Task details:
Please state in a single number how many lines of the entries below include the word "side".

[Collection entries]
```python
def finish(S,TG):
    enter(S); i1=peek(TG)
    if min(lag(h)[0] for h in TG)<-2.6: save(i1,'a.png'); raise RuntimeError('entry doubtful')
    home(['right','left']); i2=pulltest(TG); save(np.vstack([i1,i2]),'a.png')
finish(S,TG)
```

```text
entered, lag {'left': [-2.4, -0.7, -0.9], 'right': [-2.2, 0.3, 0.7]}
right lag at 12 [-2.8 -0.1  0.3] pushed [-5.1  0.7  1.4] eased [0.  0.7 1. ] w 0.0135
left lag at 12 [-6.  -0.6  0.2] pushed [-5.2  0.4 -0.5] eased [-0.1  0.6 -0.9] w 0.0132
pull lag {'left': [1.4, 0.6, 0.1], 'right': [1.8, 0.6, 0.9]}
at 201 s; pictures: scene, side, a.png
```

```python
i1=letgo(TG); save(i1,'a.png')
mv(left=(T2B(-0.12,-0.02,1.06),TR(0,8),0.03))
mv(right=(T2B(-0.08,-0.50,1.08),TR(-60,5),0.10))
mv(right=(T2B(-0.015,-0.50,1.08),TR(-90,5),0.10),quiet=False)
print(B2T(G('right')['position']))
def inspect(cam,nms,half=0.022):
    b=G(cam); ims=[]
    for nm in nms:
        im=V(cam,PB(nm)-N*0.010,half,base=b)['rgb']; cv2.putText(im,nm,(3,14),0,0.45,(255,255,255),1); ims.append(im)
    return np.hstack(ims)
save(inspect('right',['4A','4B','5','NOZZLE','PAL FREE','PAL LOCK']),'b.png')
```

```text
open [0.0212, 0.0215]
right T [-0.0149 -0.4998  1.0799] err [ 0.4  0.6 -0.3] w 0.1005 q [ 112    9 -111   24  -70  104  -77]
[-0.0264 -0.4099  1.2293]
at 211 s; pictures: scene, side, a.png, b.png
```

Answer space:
2